Greeshma Agasthya and Shaheen Dewji

Pictured left to right: Greeshma Agasthya and Shaheen Dewji

Woodruff School Faculty Named Sub-Awardees in DOE Initiative on Cellular and Molecular Responses to Low-Dose Radiation

April 1, 2025
By Chloe Arrington

Greeshma Agasthya and Shaheen Dewji, assistant professors in the George W. Woodruff School of Mechanical Engineering's Nuclear and Radiological Engineering and Medical Physics program, have been named sub-awardees by the Department of Energy (DOE) in an initiative dedicated to integrated biological and computational low-dose radiation research.

The DOE is funding 14 projects with a total of $19.5 million over the next three years. These projects will use artificial intelligence (AI) and machine learning (ML) to explore how low-dose radiation affects human health by studying cellular and molecular responses and identifying biological markers of radiation effects. The initial projects will build experimental datasets from different cell types, which will serve as training data for AI/ML models.
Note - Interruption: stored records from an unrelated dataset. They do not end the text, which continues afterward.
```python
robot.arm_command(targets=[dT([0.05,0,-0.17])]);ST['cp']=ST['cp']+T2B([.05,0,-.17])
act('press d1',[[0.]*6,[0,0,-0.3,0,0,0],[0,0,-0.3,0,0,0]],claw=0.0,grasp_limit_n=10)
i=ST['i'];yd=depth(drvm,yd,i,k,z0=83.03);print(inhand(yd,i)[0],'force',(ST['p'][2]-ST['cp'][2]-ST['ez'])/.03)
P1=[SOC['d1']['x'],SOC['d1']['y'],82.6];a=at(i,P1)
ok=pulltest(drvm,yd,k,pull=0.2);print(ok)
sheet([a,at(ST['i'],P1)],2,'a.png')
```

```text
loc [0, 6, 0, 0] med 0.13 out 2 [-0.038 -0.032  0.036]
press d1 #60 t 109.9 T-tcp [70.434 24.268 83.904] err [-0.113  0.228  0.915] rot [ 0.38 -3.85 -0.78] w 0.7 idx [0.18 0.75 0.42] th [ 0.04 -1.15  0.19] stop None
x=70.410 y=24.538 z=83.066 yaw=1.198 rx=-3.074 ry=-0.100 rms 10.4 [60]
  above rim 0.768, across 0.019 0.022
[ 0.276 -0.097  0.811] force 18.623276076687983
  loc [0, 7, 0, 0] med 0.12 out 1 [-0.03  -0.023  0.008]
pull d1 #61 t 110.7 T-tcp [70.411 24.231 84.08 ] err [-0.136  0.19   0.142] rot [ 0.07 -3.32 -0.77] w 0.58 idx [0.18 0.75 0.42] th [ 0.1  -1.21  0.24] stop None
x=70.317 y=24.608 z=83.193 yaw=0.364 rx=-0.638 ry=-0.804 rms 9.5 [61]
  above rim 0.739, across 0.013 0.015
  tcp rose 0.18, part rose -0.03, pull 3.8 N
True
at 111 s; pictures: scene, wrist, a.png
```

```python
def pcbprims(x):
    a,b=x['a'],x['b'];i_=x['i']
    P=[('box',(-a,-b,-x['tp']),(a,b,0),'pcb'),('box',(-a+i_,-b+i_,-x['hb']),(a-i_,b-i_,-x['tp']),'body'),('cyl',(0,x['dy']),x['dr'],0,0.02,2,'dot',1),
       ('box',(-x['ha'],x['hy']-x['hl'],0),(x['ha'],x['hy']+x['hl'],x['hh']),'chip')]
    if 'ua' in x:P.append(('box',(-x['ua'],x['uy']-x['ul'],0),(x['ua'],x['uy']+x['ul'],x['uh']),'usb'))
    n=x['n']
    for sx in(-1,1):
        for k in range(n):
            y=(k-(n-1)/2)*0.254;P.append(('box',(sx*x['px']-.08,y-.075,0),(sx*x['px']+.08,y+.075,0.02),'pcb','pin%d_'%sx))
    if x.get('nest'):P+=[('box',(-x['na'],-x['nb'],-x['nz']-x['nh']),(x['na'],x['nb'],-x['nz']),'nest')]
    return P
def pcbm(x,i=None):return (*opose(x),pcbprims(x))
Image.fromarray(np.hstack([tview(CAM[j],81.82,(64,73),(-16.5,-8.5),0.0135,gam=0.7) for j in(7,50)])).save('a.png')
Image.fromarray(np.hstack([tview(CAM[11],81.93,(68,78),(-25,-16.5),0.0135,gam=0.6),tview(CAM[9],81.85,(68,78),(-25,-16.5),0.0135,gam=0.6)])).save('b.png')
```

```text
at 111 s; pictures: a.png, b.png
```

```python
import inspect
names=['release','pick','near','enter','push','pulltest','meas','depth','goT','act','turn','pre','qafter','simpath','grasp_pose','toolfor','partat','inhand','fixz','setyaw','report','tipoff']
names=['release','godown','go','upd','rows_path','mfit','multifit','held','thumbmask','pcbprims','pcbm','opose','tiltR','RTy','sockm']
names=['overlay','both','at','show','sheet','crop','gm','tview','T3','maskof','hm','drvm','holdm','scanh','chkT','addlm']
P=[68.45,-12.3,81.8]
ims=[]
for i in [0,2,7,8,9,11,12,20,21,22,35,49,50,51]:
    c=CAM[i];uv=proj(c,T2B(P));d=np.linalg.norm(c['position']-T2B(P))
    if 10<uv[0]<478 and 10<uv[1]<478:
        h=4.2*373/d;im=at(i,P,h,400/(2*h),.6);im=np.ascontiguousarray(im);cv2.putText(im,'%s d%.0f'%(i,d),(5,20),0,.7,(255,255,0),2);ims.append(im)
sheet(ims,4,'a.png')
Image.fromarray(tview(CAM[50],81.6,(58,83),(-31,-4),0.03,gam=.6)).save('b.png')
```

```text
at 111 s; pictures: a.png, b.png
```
Agasthya's project, Bridging the Gap Between Low-Dose Exposures and Emergent Physiology Using Integrative Modeling and Experimentation from Epigenome to Cell Phenotype, has been awarded a total of $1 million, with $290,000 allocated to Agasthya's research. In collaboration with the University of Tennessee, Knoxville and Oak Ridge National Laboratory, the project aims to experimentally compare the effects of low-dose X-rays and gamma radiation exposures with the impact of low-dose alpha particle exposures at a subcellular scale and develop computational models to capture these differences in silico. 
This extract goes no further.